Brain slice preparation and electrophysiological recordings

To prepare frog brain slices, young adult northern leopard frogs (Rana pipiens pipiens) weighing 10~25 g (6–9 months old) were anesthetized in 0.2 % tricaine methanesulfonate (MS-222, Sigma, St. Louis, MO) and then decapitated. All experiments were done in April to August. Once the brain was extracted, it was immediately placed in an appropriate oxygenated (95 % O2/5 % CO2) Ringer solution (in mM) with a pH of 7.6: 104 NaCl, 4 KCl, 1.4 MgCl26H2O, 10 D-glucose, 25 NaHCO3, 2.4 CaCl22H2O. After removal of the dura mater, the tissue was embedded in a 3.2 % solution of low-melting-point agarose (Sigma, St. Louis, MO) dissolved in Ringer solution. After hardening and cooling the agarose block in a freezer (−12°C for 5 ~ 7 min), the block was trimmed to obtain desired slice orientation. The brainstem and forebrain was sectioned along the transverse plane into 300 μm slices using a vibratome (Ted Pella, 1000 plus). Brain slices were immersed in oxygenated Ringer solution in a tissue chamber for <1 hr at room temperature before the electrophysiological recording; the chamber was continuously perfused with Ringer solution at a rate of 2 ml/min.

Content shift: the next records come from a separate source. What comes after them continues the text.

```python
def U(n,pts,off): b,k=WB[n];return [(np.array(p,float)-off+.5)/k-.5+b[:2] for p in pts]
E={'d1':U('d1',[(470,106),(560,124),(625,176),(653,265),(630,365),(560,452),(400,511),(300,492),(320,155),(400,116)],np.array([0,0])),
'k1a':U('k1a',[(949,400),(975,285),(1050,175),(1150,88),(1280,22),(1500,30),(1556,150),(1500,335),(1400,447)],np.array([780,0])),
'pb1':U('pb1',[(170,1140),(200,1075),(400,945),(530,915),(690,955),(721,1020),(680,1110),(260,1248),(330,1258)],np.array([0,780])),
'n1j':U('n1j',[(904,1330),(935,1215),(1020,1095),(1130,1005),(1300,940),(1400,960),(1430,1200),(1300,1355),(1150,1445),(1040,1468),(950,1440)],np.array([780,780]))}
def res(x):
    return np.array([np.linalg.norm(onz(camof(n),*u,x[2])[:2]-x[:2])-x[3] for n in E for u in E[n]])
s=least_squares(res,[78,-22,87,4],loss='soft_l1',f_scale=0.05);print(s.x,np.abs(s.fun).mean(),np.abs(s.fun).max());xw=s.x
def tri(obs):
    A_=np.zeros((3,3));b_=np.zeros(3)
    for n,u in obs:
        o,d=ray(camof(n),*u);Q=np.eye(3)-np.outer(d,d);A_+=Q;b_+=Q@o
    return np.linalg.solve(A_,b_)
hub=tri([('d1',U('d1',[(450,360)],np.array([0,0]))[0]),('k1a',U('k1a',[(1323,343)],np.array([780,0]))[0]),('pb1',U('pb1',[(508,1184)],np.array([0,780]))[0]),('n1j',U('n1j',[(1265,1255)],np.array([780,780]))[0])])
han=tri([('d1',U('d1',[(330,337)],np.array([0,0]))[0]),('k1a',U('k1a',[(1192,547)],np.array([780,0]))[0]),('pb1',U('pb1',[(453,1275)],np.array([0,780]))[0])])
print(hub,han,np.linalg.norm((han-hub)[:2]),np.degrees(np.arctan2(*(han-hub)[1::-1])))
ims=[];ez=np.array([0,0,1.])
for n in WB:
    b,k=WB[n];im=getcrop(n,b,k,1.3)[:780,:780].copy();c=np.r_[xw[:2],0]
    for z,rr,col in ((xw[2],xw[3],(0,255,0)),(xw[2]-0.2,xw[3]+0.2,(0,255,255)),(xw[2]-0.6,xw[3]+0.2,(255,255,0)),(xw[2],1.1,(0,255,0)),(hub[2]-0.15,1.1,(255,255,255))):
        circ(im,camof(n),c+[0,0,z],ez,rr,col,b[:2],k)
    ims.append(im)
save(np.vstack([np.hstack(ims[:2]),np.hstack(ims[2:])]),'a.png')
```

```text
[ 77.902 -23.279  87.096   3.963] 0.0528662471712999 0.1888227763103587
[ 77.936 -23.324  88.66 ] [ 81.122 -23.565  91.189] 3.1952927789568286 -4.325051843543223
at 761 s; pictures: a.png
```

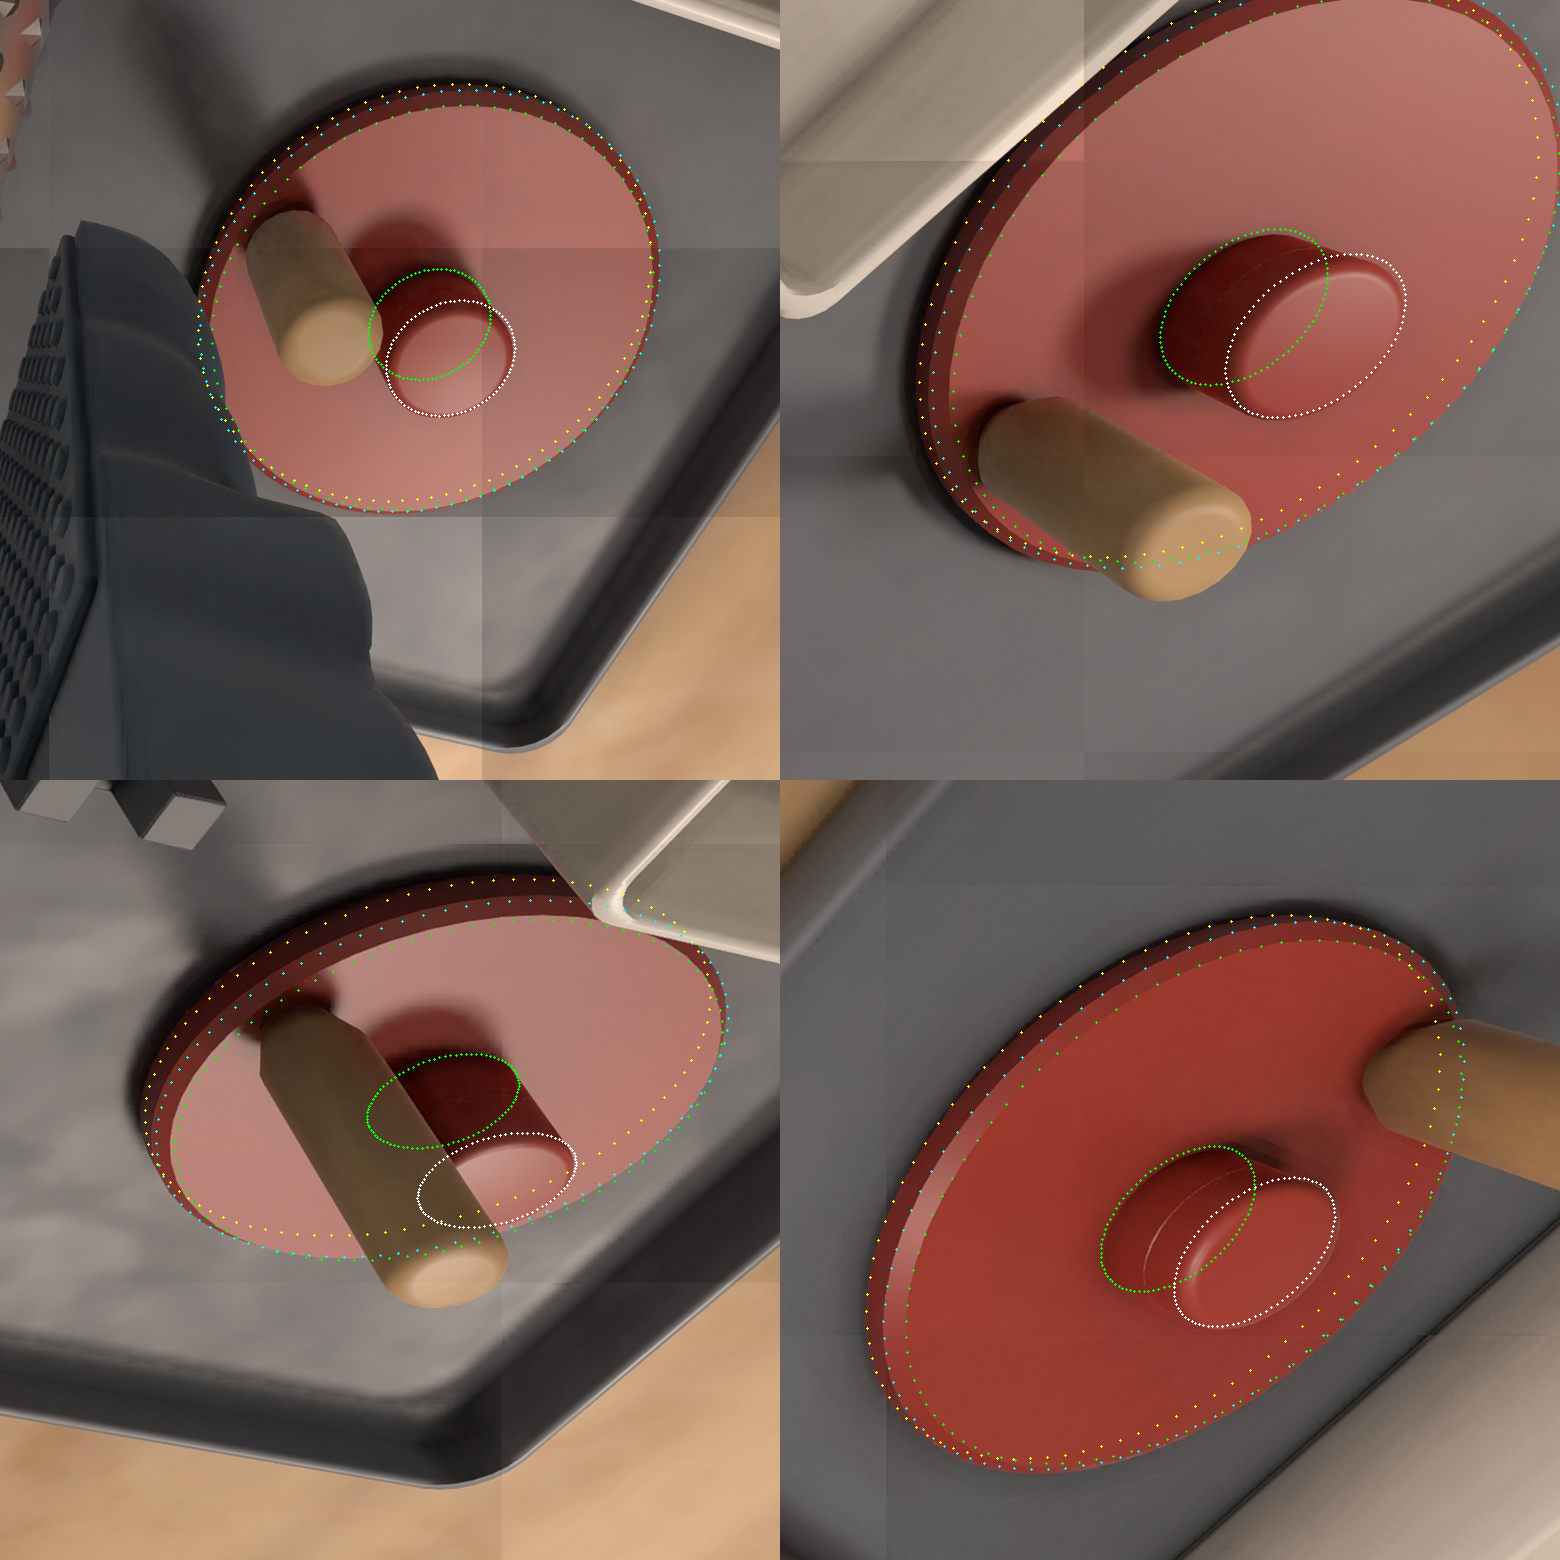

In this study, we also made a simple comparison of the temporal firing patterns of auditory thalamic neurons in frogs and rats. To prepare rat brain slices, Sprague-Dawley rats (postnatal age: 10–16 days) were deeply anesthetized with sodium pentobarbital (55 mg/kg), the brains were quickly removed and placed into chilled (4°C), oxygenated (5% CO2 and 95% O2) slicing medium containing (in mM): 2.5 KCl, 1.25 NaH2PO4, 10.0 MgSO4, 0.5 CaCl2, 26.0 NaHCO3, 11.0 glucose, and 234.0 sucrose. The thalamic brain slices were obtained from coronal slices. Slices were transferred to a holding chamber containing oxygenated physiological saline that contained (in mM): 126.0 NaCl, 2.5 KCl, 1.25 NaH2PO4, 2.0 MgCl2, 2.0 CaCl2, 26.0 NaHCO3, and 10.0 glucose.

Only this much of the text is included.